Kiwisaver

It's Friday. Earwigging in a cafe I hear the unmistakable tones of financial chat wafting over the tables.

It's the day after Bill English's Budget and he seems to have upset a whole gaggle of coffee sippers. 

"I'm not putting my money in that KiwiSaver thing cos there's nothing free any more".

They're young, they're trendy and they look like students. 

Bill has just taken away $1,000 from each of them. Looks like a $5,000 problem brewing at just one table.

Wind back 24 hours. Thursday, budget day.

My mother sends a text. "No more KiwiSaver kick-start".  It dawns on me this is a text full of glee.

Wednesday morning she went to ANZ and opened a KiwiSaver.

On the cusp of retirement, there was an opportunity to get $1,000 and she finally got around to securing it.

Talk about cutting it fine.
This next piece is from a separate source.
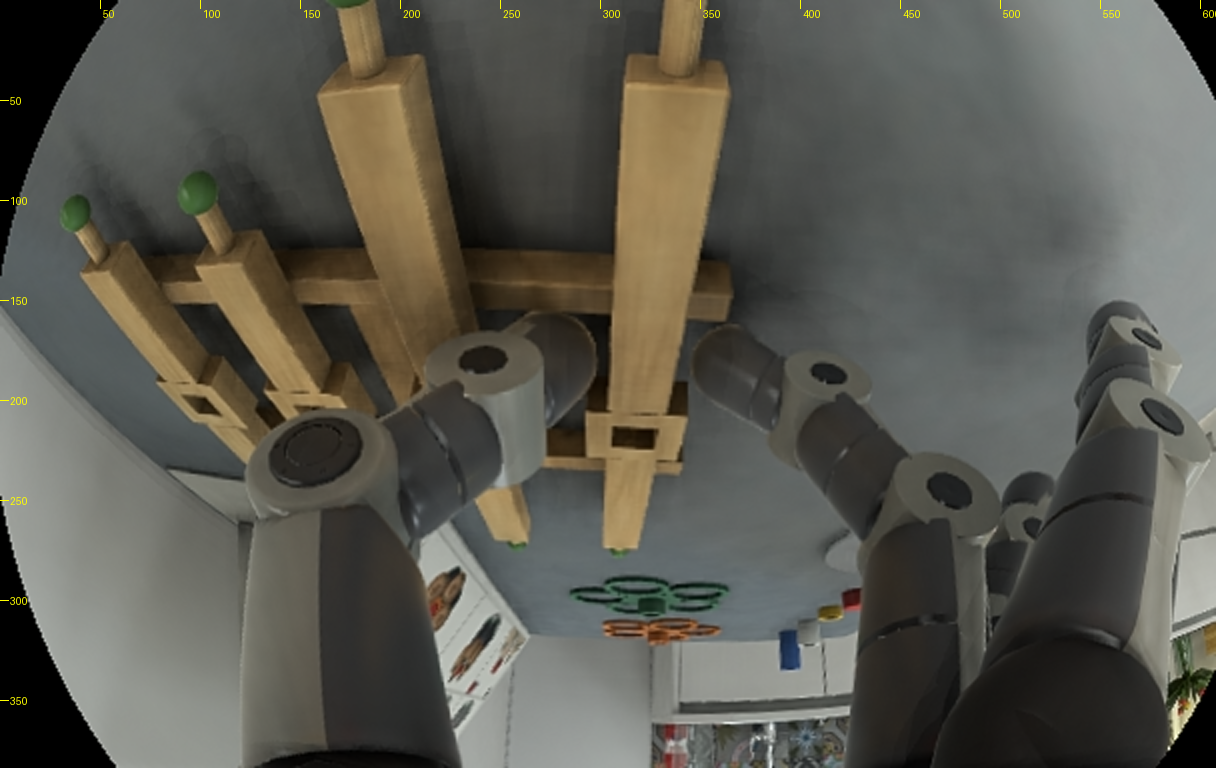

No one had any inkling of this announcement, but my mum will now be one of the last few New Zealanders to get a few bob out of Bill.

Yes, it was a sad week for those who haven't yet joined KiwiSaver.

Some will have parents who opened a plan early and got the kick-start, but many now feel like they're in the minority group who missed out.

As usual, the Government didn't present the change very well.

Neither have the media, or the funds management industry.

Everyone's sitting around worrying how to market a product that no longer has a free $1000 sign around its neck. 

For a 20-year-old student, here's what the Government needed to tell them; over the next 45 years we'll give you $23,000 to help with your retirement plan.

We used to give you $24,000.  It's only 4 per cent less, so 'get over it'.

Well, maybe that's not the best marketing slogan I've ever thought up, but it is succinct.

Of course for every $521 the government adds annually, you'll have to put in $1042 yourself. 

There is a burning desire to steer the Government and KiwiSaver managers back to the positive. Let's erect some marketing banners:

Government freebies – unless removed:

· 20 year olds - $23,000 free money

· 30 year olds - $18,000 free money

· 40 year olds - $13,000 free money

· 50 year olds - $7,800 free money

· 60 year olds - $2,600 free money

Bill has snaffled a sneaky $1,000 off new KiwiSavers, but you can hardly call the man miserable. He's handed out $2.5 billion in kick-starts.

For the cynics, yes, this money goes towards the fees these schemes cost. Managing money isn't a free game.

You'll pay fees the world-over and governments in other countries don't make contributions towards this. 

On that note, at some point in the future you can probably expect to see the annual $521 reduced or withdrawn.

It is not entirely realistic to expect a 20-year old to get $23,000. The message is simply to get what you can while it lasts. 

If we want to keep beating the marketing drums, employers need to step up and take a bow.

Your savings will be matched buck for buck, on 3 percent of your salary.

A quick spreadsheet for a 20-year-old, starting at $30,000 income and increasing $1000 a year for 45 years, will result in their employer putting in $70,000.

Are our coffee-sipping students really going to sulk over $1,000 when there's a possible $93,000 coming their way from the government and their boss?

It's not their fault they didn't hear the message correctly on budget day – lets change the headlines and educate them. 

Finally, let's not forget the whole point of KiwiSaver. The investment returns.

The numbers will be erratic. Periods of negative returns will occur. Yet when things go well, they go very well.

Look at ANZ as a quick example.

Their Growth Fund is up 12 per cent a year over 5 years. That's a gain of 76 per cent (because it's compounded).

Over one year this fund is up 18 percent. There are many managers doing a sterling job in terms of performance.

While this is no guide to the future, it's certainly giving retirement pots a huge boost right now.

Janine Starks is a financial commentator with expertise in banking, personal finance and funds management. Opinions in this column represent her personal views. They are general in nature and are not a recommendation, opinion or guidance to any individuals in relation to acquiring or disposing of a financial product. Readers should not rely on these opinions and should always seek specific independent financial advice appropriate to their own individual circumstances.